Caster moved forwards and he followed her to where the grav had gone out in the floor. Beyond, a great hollow had been carved out in the heart of the ship, all the structure compressed into tangled junk piles. Looking up at a sloping surface above, he tapped Caster’s shoulder and pointed. One of the armoured mercenaries had been opened up and spread in an even mandala across that surface, his armour neatly divided up with the rest of his body, blood painted in arcs and spirals that matched across a centre point like a Rorschach blot. Then, over on the far side of this hollow, a mound of wreckage shifted and the hooder came up through it. Larger now and completely bone white, the thing swung its body in a circle cutting the wreckage into a funnel shape. Jonas now remembered something he had heard on Masada about a legendary albino hooder – one that made sculptures out of the bones of its prey. He had always thought the story apocryphal.
‘Come on!’ Caster shouted. ‘We’ll find another way!’
Such had been his fascination he had not seen her head off. He turned to run after her then paused as the hooder swung its hood towards him. A brief instant of something passed and that reflected in internal vision – an unfolding mandala of crystal lights. Recognition? Then the thing fountained out of its hole, hooped up and over and slammed down again, ripples of some energy running down its body, ahead of it wreckage swirling and turning molten as it dived in and disappeared.
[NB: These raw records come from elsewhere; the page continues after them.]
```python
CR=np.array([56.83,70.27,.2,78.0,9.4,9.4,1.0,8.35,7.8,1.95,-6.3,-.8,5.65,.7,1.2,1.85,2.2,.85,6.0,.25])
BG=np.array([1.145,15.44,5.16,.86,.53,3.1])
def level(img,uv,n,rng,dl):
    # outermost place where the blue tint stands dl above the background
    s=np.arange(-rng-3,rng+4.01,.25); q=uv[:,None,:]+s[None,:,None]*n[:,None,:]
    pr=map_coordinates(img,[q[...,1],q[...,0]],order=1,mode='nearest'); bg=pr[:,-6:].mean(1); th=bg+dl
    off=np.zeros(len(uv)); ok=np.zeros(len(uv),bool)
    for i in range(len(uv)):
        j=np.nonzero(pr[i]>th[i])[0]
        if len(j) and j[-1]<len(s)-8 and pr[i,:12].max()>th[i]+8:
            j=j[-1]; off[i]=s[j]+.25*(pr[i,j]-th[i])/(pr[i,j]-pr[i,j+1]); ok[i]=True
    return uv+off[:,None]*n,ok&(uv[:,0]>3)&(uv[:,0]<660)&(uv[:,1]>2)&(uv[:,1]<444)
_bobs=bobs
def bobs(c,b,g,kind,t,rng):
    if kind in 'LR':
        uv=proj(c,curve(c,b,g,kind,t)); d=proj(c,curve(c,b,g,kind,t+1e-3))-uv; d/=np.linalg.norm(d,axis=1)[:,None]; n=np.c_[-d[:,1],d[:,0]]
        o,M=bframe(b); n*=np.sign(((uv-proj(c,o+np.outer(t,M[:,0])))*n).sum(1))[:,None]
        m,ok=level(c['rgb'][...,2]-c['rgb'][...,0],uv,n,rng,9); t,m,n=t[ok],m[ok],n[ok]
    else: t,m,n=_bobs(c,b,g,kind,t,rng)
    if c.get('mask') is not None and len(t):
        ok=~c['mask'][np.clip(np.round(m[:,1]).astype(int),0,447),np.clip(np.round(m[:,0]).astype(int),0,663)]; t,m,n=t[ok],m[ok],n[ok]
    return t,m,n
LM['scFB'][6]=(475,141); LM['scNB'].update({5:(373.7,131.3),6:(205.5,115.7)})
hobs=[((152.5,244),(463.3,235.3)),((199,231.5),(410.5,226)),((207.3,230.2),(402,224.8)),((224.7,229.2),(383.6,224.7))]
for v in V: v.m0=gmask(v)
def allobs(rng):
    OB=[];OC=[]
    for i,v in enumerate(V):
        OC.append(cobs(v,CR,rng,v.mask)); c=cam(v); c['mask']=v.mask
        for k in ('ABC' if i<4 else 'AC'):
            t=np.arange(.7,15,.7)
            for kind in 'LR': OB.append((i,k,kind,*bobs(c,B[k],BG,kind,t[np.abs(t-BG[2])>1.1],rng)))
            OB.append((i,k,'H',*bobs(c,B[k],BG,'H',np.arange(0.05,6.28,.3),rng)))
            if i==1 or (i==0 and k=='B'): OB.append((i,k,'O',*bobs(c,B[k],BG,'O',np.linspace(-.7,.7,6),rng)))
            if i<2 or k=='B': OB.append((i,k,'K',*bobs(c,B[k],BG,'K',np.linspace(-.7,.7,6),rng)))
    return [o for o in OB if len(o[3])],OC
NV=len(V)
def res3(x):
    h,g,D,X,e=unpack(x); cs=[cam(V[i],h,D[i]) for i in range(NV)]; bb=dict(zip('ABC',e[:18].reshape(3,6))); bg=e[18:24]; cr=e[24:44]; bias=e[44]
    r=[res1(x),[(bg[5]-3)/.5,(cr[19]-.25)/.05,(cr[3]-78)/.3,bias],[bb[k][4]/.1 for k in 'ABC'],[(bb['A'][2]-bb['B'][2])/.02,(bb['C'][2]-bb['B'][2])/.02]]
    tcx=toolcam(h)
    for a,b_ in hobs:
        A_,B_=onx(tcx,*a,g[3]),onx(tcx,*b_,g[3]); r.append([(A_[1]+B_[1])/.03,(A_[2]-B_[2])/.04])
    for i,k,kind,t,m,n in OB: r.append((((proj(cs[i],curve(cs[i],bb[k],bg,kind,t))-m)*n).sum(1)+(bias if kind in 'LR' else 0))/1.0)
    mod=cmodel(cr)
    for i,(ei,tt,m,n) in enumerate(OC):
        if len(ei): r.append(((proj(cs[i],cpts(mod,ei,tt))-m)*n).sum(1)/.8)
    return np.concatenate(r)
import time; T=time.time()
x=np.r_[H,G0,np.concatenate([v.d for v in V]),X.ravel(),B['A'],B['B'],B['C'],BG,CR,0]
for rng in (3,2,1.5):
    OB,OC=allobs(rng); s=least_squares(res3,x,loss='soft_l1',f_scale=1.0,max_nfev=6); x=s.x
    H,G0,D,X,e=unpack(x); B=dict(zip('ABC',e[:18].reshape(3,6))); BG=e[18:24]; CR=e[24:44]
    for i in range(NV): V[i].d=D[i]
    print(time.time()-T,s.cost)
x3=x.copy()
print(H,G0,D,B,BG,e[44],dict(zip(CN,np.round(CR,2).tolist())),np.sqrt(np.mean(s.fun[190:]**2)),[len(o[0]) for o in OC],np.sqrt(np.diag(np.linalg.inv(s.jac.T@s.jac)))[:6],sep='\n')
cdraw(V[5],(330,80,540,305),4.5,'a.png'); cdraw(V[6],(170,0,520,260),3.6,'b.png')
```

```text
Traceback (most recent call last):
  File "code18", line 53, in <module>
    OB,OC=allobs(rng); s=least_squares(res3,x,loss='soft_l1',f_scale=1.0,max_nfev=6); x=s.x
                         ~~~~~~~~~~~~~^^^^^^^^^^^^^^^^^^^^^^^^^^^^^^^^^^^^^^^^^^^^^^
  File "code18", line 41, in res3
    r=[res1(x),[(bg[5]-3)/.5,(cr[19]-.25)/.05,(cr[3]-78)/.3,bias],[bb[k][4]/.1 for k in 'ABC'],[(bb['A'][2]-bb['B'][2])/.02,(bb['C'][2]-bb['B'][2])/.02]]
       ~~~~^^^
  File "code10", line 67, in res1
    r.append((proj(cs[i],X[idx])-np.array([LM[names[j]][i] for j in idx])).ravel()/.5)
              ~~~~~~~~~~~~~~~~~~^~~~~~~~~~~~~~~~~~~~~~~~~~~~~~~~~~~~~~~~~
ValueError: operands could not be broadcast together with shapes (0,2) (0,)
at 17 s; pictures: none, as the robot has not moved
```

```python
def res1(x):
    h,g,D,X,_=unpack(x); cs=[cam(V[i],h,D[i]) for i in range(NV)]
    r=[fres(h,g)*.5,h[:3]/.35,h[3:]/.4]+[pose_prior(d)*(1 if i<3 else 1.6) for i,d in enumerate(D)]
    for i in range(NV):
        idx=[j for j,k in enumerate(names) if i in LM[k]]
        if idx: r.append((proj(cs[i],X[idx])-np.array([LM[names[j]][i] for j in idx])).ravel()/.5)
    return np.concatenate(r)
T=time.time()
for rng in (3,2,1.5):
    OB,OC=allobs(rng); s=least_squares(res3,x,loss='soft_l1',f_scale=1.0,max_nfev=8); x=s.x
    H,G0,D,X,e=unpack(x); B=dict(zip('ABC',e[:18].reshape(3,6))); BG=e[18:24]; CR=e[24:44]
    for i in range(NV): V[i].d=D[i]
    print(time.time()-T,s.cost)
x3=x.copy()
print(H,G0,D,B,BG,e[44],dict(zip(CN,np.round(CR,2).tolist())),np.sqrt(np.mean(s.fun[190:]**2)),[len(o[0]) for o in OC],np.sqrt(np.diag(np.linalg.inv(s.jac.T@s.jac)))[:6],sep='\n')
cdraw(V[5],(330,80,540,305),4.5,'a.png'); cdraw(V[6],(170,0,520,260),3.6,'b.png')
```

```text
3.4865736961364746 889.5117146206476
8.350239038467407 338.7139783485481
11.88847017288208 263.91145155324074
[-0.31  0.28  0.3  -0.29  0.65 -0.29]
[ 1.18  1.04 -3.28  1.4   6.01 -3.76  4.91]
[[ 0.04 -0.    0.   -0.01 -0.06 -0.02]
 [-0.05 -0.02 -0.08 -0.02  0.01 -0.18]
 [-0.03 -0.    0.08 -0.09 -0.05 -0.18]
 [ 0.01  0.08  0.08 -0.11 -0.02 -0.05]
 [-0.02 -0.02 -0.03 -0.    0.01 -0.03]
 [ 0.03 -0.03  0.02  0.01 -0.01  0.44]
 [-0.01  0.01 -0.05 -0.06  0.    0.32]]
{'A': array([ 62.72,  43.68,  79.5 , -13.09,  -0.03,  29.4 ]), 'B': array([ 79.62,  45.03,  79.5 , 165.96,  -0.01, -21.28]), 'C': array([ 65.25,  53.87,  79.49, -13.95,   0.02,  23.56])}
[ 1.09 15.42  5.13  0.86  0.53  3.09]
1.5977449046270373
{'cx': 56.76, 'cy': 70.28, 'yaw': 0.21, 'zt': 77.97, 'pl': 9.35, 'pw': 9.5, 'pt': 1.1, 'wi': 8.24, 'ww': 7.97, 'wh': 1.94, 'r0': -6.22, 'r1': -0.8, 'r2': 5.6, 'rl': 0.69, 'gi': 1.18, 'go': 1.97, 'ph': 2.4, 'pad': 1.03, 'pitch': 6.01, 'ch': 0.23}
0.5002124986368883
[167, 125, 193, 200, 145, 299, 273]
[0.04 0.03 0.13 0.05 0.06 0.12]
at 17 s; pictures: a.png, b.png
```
They kept running, took a route around that wrecked area, and headed for the airlock they had chosen. Grav stuttered and went out and thereafter they began propelling themselves along slapping feet and hands against anything available. They passed over an area where a hole had been punched through one wall, tearing up the floor, then through the other. Peering in each direction, Jonas saw it curving off through the ship. They passed two more of these, each going through the corridor from different angles and he visualised the vessel as a worm-eaten apple. Further along they found the tiger.
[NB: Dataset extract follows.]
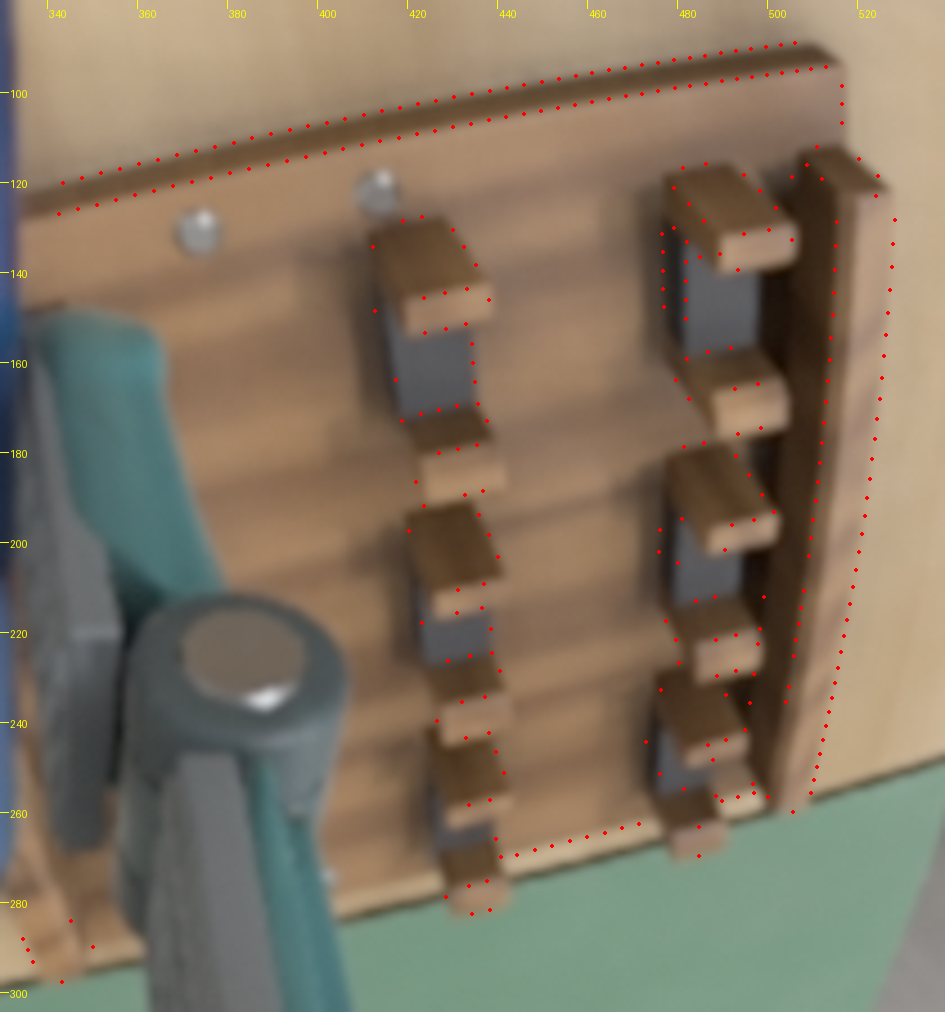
‘What the hell?’ wondered Caster.
Hell indeed, Jonas thought. Perhaps, as with that woman, the animal had contained some trace element the hooder had needed, because most of
it was gone. The skin lay stuck to the floor with blood, spread out like a rug. The teeth had been neatly placed in an arc ahead of the head skin, while the claws lay in similar arcs just beyond the skin of each limb. What made the hooder leave the remains of its prey like this? He looked towards the hole down through the ceiling, noting there had been no exit hole, noted the pulse fire scars along the walls. Had the hooder taken Ganzen?
They moved on and, though the ship continued to shudder, the sounds of weapons’ fire receded behind them. Jonas realised they were approaching their destination when they entered a corridor with square chainglass ports running down one side. These gave the illusion of being able to look directly out into vacuum, but he knew that fibre optics through the ship’s armour provided the image.
‘Damn,’ he said.
‘We’ll have to get to one of the escape pods,’ said Caster.
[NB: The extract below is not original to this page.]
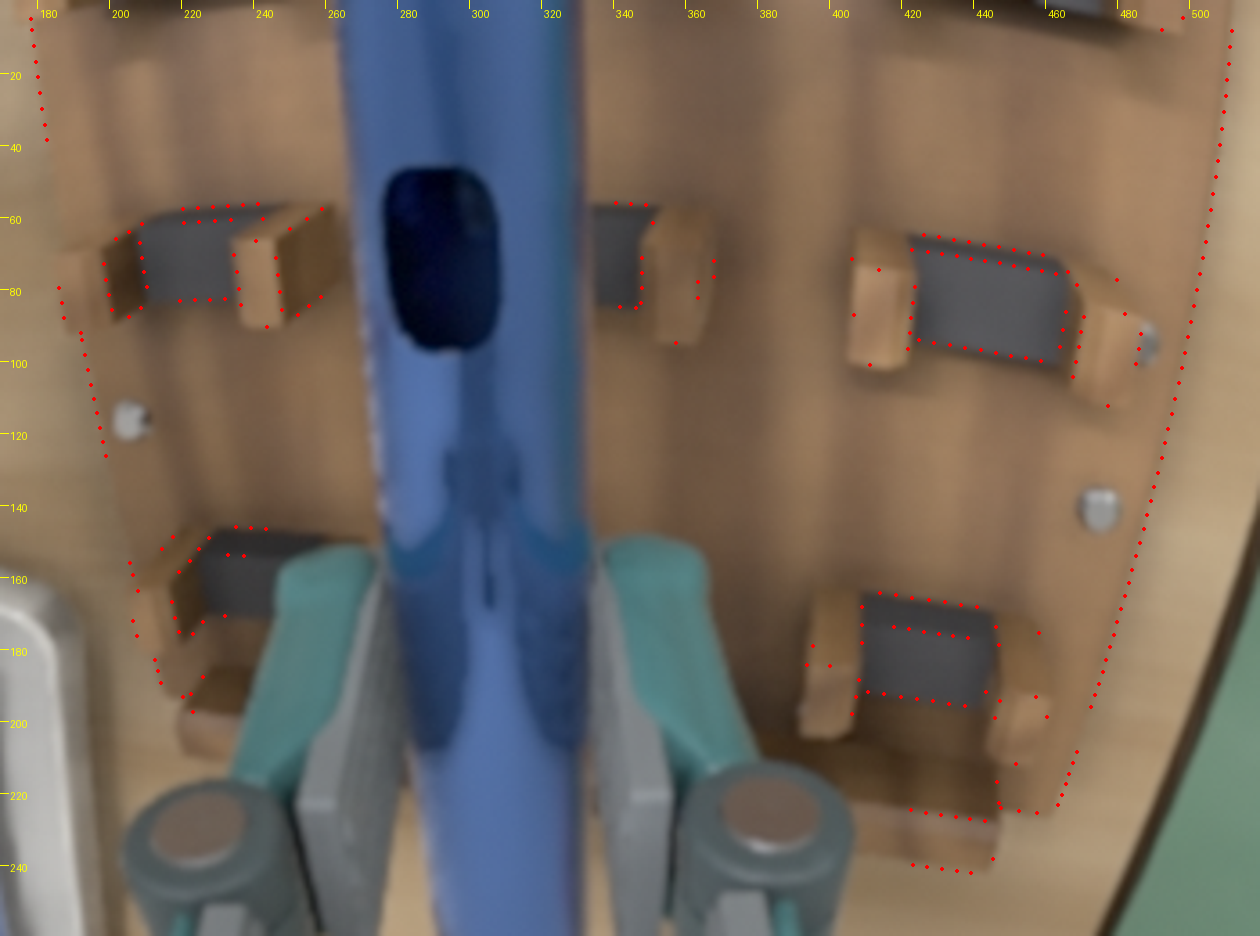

The port showed no sign of the construction bay in which the Fist had resided, just a sparse star field. Some of that movement they had felt earlier must have been the ship undocking and heading away from Moloch Three. This made no sense. The structures linking it to Porrit Town had looked solid and permanent, while the clamps and robot infrastructure about the vessel had not moved in an age.
‘Why would Ganzen do this?’ he wondered as he followed her.
‘I can think of no reason,’ she replied.
He considered what that might imply then, after struggling to call up aug menus, felt a lack of surprise to see that though the ship’s internal network still functioned, the blocking was down. Supposing his busted aug could manage it, he should now be able link to the network of Moloch Three, which in turn linked to the Polity – if Ganzen had not actually shut down the transceivers for that purpose. Labouring to open links he found the feeds spotty and slow, disappearing in migraine lights, but he could get through. Then someone got through to him.
>So you certainly stirred things up here.
He caught hold of Caster’s shoulder, pointed to his aug and included her.